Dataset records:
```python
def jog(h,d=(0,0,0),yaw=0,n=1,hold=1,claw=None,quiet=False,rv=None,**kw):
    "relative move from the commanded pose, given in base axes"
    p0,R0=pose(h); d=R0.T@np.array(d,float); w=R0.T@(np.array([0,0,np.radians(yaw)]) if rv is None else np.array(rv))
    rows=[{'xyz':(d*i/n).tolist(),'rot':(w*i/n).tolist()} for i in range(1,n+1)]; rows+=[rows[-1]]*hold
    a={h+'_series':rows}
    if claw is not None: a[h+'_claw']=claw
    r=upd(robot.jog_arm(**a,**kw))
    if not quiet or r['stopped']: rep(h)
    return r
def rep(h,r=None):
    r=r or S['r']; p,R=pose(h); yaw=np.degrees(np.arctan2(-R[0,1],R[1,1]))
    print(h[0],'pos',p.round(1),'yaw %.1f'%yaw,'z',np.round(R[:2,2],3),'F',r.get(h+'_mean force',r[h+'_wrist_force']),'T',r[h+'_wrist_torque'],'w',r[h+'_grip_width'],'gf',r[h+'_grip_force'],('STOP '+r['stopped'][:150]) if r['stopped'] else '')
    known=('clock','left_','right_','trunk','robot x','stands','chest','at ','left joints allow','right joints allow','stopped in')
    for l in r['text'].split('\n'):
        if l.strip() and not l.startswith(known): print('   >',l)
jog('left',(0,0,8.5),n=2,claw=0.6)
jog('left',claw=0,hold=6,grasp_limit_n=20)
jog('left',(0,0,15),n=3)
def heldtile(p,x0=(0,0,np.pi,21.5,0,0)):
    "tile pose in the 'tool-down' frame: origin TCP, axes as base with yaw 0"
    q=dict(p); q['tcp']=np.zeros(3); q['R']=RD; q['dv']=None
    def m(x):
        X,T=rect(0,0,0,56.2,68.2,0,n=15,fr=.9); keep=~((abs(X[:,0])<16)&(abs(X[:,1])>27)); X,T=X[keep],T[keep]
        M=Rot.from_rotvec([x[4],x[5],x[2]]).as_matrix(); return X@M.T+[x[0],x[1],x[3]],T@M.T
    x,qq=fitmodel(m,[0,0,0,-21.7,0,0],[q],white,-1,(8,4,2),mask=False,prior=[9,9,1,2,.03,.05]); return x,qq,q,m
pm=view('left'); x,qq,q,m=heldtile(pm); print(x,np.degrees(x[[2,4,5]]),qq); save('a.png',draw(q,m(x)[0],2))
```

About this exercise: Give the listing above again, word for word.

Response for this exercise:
```python
def jog(h,d=(0,0,0),yaw=0,n=1,hold=1,claw=None,quiet=False,rv=None,**kw):
    "relative move from the commanded pose, given in base axes"
    p0,R0=pose(h); d=R0.T@np.array(d,float); w=R0.T@(np.array([0,0,np.radians(yaw)]) if rv is None else np.array(rv))
    rows=[{'xyz':(d*i/n).tolist(),'rot':(w*i/n).tolist()} for i in range(1,n+1)]; rows+=[rows[-1]]*hold
    a={h+'_series':rows}
    if claw is not None: a[h+'_claw']=claw
    r=upd(robot.jog_arm(**a,**kw))
    if not quiet or r['stopped']: rep(h)
    return r
def rep(h,r=None):
    r=r or S['r']; p,R=pose(h); yaw=np.degrees(np.arctan2(-R[0,1],R[1,1]))
    print(h[0],'pos',p.round(1),'yaw %.1f'%yaw,'z',np.round(R[:2,2],3),'F',r.get(h+'_mean force',r[h+'_wrist_force']),'T',r[h+'_wrist_torque'],'w',r[h+'_grip_width'],'gf',r[h+'_grip_force'],('STOP '+r['stopped'][:150]) if r['stopped'] else '')
    known=('clock','left_','right_','trunk','robot x','stands','chest','at ','left joints allow','right joints allow','stopped in')
    for l in r['text'].split('\n'):
        if l.strip() and not l.startswith(known): print('   >',l)
jog('left',(0,0,8.5),n=2,claw=0.6)
jog('left',claw=0,hold=6,grasp_limit_n=20)
jog('left',(0,0,15),n=3)
def heldtile(p,x0=(0,0,np.pi,21.5,0,0)):
    "tile pose in the 'tool-down' frame: origin TCP, axes as base with yaw 0"
    q=dict(p); q['tcp']=np.zeros(3); q['R']=RD; q['dv']=None
    def m(x):
        X,T=rect(0,0,0,56.2,68.2,0,n=15,fr=.9); keep=~((abs(X[:,0])<16)&(abs(X[:,1])>27)); X,T=X[keep],T[keep]
        M=Rot.from_rotvec([x[4],x[5],x[2]]).as_matrix(); return X@M.T+[x[0],x[1],x[3]],T@M.T
    x,qq=fitmodel(m,[0,0,0,-21.7,0,0],[q],white,-1,(8,4,2),mask=False,prior=[9,9,1,2,.03,.05]); return x,qq,q,m
pm=view('left'); x,qq,q,m=heldtile(pm); print(x,np.degrees(x[[2,4,5]]),qq); save('a.png',draw(q,m(x)[0],2))
```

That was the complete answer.